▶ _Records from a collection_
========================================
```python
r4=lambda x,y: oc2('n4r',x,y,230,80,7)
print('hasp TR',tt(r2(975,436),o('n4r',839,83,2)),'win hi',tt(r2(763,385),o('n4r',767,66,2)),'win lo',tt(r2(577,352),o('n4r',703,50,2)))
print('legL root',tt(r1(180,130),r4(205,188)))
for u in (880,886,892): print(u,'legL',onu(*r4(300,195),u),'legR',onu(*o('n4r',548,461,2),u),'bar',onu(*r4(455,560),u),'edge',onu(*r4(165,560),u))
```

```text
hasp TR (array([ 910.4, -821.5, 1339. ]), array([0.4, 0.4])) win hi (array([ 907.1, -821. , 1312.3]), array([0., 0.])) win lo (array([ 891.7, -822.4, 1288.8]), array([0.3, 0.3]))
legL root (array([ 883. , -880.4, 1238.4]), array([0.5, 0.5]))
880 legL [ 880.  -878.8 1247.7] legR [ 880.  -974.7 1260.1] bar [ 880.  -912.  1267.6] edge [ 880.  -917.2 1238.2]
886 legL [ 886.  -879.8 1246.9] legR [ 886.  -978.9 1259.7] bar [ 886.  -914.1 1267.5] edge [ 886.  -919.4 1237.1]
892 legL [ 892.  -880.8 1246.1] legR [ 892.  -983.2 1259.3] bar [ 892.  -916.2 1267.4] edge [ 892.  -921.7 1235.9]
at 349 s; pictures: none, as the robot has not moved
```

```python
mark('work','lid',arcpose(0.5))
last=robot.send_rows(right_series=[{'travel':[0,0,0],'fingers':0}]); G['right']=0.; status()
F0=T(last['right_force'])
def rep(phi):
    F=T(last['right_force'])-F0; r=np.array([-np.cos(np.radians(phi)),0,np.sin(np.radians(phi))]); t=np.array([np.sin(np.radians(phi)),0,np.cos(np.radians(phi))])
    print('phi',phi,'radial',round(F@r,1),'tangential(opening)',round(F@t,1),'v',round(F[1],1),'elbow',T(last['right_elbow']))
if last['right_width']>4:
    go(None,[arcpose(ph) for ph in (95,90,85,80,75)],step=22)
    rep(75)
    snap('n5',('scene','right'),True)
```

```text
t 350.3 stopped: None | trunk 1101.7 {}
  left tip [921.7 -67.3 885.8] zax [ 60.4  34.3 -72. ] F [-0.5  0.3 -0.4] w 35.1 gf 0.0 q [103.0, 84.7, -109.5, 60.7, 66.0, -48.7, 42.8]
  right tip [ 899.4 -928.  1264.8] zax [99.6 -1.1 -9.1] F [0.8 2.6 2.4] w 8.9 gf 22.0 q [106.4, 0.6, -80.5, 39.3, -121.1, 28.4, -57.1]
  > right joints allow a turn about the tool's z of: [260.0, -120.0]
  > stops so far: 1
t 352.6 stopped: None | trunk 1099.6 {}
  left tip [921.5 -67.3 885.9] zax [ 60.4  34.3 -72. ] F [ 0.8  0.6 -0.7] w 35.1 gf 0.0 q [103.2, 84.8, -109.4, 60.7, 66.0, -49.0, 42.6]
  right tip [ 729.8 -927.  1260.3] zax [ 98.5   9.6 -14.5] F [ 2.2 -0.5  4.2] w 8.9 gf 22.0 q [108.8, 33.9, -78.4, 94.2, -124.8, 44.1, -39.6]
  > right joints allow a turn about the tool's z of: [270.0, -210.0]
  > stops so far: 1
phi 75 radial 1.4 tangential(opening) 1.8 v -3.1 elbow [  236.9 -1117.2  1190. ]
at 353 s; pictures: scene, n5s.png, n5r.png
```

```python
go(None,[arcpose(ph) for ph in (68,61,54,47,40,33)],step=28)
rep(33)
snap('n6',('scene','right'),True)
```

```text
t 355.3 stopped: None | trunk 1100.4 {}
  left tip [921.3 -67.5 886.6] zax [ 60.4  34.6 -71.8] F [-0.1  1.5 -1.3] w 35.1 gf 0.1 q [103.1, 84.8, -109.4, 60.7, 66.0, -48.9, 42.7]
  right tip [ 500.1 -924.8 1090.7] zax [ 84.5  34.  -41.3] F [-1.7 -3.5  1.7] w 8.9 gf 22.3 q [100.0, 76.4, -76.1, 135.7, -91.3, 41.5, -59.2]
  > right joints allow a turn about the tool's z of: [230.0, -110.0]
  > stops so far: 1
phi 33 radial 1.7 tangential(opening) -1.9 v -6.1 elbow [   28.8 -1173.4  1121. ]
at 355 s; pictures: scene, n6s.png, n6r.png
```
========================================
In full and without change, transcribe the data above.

```python
r4=lambda x,y: oc2('n4r',x,y,230,80,7)
print('hasp TR',tt(r2(975,436),o('n4r',839,83,2)),'win hi',tt(r2(763,385),o('n4r',767,66,2)),'win lo',tt(r2(577,352),o('n4r',703,50,2)))
print('legL root',tt(r1(180,130),r4(205,188)))
for u in (880,886,892): print(u,'legL',onu(*r4(300,195),u),'legR',onu(*o('n4r',548,461,2),u),'bar',onu(*r4(455,560),u),'edge',onu(*r4(165,560),u))
```

```text
hasp TR (array([ 910.4, -821.5, 1339. ]), array([0.4, 0.4])) win hi (array([ 907.1, -821. , 1312.3]), array([0., 0.])) win lo (array([ 891.7, -822.4, 1288.8]), array([0.3, 0.3]))
legL root (array([ 883. , -880.4, 1238.4]), array([0.5, 0.5]))
880 legL [ 880.  -878.8 1247.7] legR [ 880.  -974.7 1260.1] bar [ 880.  -912.  1267.6] edge [ 880.  -917.2 1238.2]
886 legL [ 886.  -879.8 1246.9] legR [ 886.  -978.9 1259.7] bar [ 886.  -914.1 1267.5] edge [ 886.  -919.4 1237.1]
892 legL [ 892.  -880.8 1246.1] legR [ 892.  -983.2 1259.3] bar [ 892.  -916.2 1267.4] edge [ 892.  -921.7 1235.9]
at 349 s; pictures: none, as the robot has not moved
```

```python
mark('work','lid',arcpose(0.5))
last=robot.send_rows(right_series=[{'travel':[0,0,0],'fingers':0}]); G['right']=0.; status()
F0=T(last['right_force'])
def rep(phi):
    F=T(last['right_force'])-F0; r=np.array([-np.cos(np.radians(phi)),0,np.sin(np.radians(phi))]); t=np.array([np.sin(np.radians(phi)),0,np.cos(np.radians(phi))])
    print('phi',phi,'radial',round(F@r,1),'tangential(opening)',round(F@t,1),'v',round(F[1],1),'elbow',T(last['right_elbow']))
if last['right_width']>4:
    go(None,[arcpose(ph) for ph in (95,90,85,80,75)],step=22)
    rep(75)
    snap('n5',('scene','right'),True)
```

```text
t 350.3 stopped: None | trunk 1101.7 {}
  left tip [921.7 -67.3 885.8] zax [ 60.4  34.3 -72. ] F [-0.5  0.3 -0.4] w 35.1 gf 0.0 q [103.0, 84.7, -109.5, 60.7, 66.0, -48.7, 42.8]
  right tip [ 899.4 -928.  1264.8] zax [99.6 -1.1 -9.1] F [0.8 2.6 2.4] w 8.9 gf 22.0 q [106.4, 0.6, -80.5, 39.3, -121.1, 28.4, -57.1]
  > right joints allow a turn about the tool's z of: [260.0, -120.0]
  > stops so far: 1
t 352.6 stopped: None | trunk 1099.6 {}
  left tip [921.5 -67.3 885.9] zax [ 60.4  34.3 -72. ] F [ 0.8  0.6 -0.7] w 35.1 gf 0.0 q [103.2, 84.8, -109.4, 60.7, 66.0, -49.0, 42.6]
  right tip [ 729.8 -927.  1260.3] zax [ 98.5   9.6 -14.5] F [ 2.2 -0.5  4.2] w 8.9 gf 22.0 q [108.8, 33.9, -78.4, 94.2, -124.8, 44.1, -39.6]
  > right joints allow a turn about the tool's z of: [270.0, -210.0]
  > stops so far: 1
phi 75 radial 1.4 tangential(opening) 1.8 v -3.1 elbow [  236.9 -1117.2  1190. ]
at 353 s; pictures: scene, n5s.png, n5r.png
```

```python
go(None,[arcpose(ph) for ph in (68,61,54,47,40,33)],step=28)
rep(33)
snap('n6',('scene','right'),True)
```

```text
t 355.3 stopped: None | trunk 1100.4 {}
  left tip [921.3 -67.5 886.6] zax [ 60.4  34.6 -71.8] F [-0.1  1.5 -1.3] w 35.1 gf 0.1 q [103.1, 84.8, -109.4, 60.7, 66.0, -48.9, 42.7]
  right tip [ 500.1 -924.8 1090.7] zax [ 84.5  34.  -41.3] F [-1.7 -3.5  1.7] w 8.9 gf 22.3 q [100.0, 76.4, -76.1, 135.7, -91.3, 41.5, -59.2]
  > right joints allow a turn about the tool's z of: [230.0, -110.0]
  > stops so far: 1
phi 33 radial 1.7 tangential(opening) -1.9 v -6.1 elbow [   28.8 -1173.4  1121. ]
at 355 s; pictures: scene, n6s.png, n6r.png
```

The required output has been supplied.